Study results have been mixed as to whether taking Nexium increases risk of bone fracture. Most people do not need to stop taking Nexium, but it’s important for everyone to look after their bone health and ask their doctor if they are concerned about bone loss.
An estimated 60% of adults in the United States experience some type of gastro-esophogeal reflux in any 12-month period, and 20 to 30% of the population have symptoms weekly.
Stomach acid is critical to digestion and absorption of nutrients, but when the sphincter valve between the esophagus and stomach doesn’t close properly, stomach contents can leak back up into the esophagus, causing what is commonly known as “heartburn,” or acid reflux. Over time, this acid can damage the lining of the esophagus.

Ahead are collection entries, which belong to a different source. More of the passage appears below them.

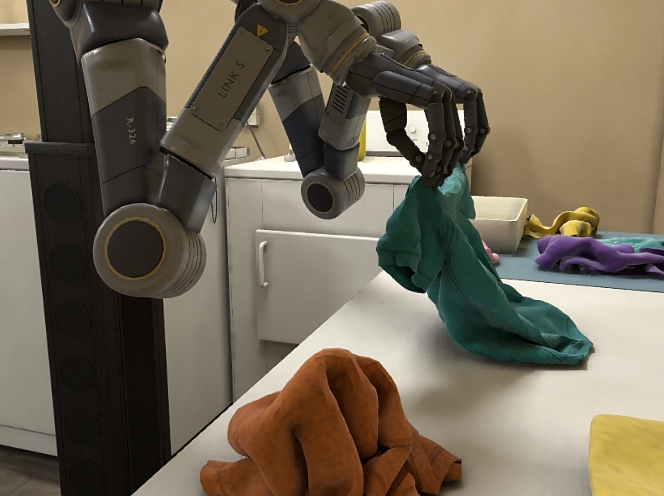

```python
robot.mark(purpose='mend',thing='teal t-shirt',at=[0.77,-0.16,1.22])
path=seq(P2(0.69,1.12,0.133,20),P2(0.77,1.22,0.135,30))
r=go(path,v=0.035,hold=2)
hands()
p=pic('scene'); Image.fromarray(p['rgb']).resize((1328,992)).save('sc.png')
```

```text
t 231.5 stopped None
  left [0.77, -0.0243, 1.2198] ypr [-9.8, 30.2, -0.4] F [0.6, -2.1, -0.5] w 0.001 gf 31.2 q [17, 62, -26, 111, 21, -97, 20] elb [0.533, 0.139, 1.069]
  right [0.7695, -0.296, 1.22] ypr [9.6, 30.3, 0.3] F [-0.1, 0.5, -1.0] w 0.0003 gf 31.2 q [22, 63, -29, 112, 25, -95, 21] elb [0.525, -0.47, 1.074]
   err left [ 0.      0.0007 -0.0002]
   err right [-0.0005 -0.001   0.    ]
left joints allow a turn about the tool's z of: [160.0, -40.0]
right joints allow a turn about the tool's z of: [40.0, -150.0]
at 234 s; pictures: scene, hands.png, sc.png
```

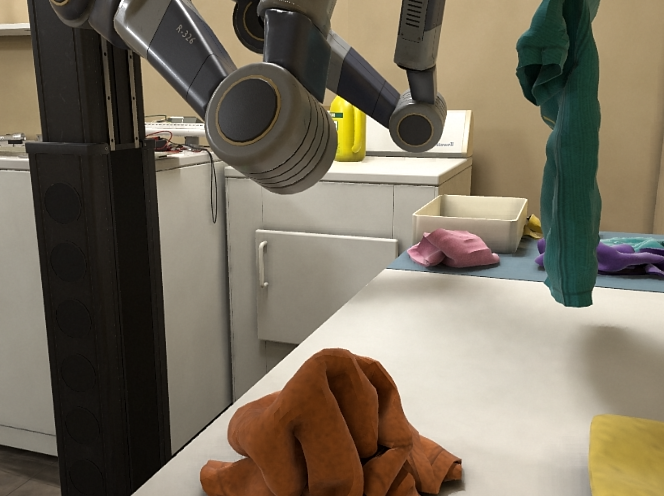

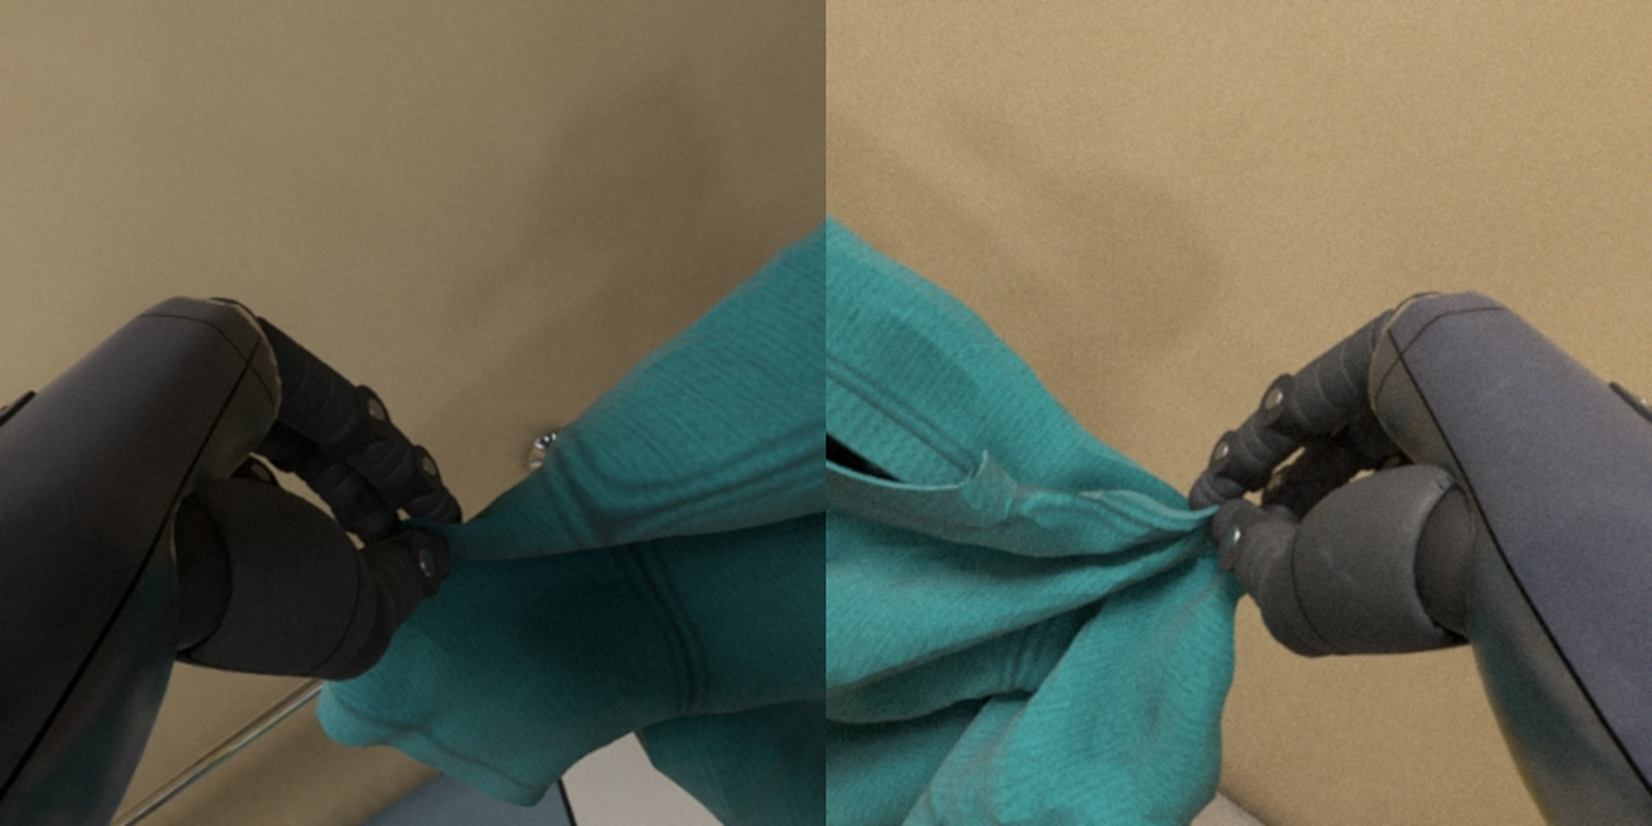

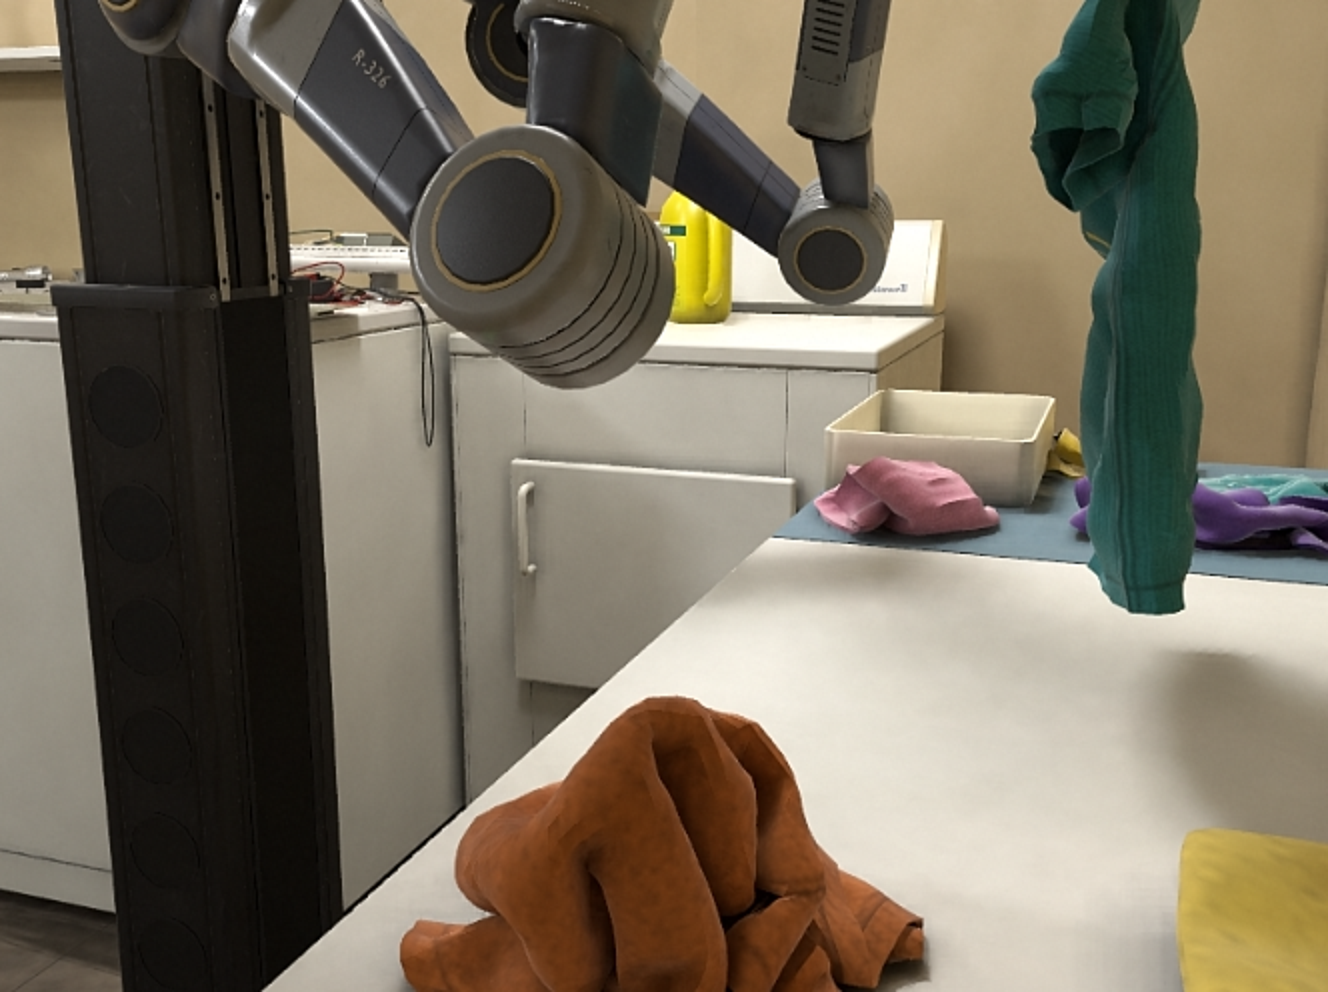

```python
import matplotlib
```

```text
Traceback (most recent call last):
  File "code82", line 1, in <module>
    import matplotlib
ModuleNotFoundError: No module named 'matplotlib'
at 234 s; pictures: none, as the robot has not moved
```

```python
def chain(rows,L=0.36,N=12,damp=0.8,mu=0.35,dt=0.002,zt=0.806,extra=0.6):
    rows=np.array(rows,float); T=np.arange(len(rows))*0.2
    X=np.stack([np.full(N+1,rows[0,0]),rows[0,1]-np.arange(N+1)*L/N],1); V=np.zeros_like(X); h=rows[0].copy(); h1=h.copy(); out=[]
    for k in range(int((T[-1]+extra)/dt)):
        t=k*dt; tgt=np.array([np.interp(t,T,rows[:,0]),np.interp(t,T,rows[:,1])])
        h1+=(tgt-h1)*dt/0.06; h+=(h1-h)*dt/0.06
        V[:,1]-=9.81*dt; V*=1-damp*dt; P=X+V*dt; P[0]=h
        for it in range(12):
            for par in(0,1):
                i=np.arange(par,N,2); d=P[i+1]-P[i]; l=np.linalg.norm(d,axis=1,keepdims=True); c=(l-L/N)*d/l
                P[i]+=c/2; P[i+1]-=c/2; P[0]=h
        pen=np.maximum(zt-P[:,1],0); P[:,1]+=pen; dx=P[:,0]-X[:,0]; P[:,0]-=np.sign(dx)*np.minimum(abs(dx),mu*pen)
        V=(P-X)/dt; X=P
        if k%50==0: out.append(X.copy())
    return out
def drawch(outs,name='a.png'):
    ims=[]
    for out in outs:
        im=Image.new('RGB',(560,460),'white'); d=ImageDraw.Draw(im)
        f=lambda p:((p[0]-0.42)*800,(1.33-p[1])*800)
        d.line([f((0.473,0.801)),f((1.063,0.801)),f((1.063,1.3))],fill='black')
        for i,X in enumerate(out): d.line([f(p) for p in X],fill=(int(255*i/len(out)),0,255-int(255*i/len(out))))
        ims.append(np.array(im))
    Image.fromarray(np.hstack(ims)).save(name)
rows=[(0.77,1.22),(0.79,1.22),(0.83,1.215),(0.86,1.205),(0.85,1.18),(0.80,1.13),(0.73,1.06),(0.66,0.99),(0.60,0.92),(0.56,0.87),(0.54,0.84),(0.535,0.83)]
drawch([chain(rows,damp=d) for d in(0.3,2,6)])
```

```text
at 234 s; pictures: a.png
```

What Are Proton Pump Inhibitors?
A class of drugs called proton pump inhibitors inhibits the release of stomach acid, providing relief for heartburn sufferers. Nexium is one of the most popular drugs in this class. Researchers have found that long-term use of these drugs may hinder the digestion and absorption of important nutrients like iron, magnesium, vitamin B12, folic acid, zinc, and calcium. Because proton pump inhibitors alter the pH balance in the digestive system, absorption of other nutrients may be affected too. Some studies have found correlation between long-term or high-dosage use of proton pump inhibitors and increased risk of fractures due to osteoporosis.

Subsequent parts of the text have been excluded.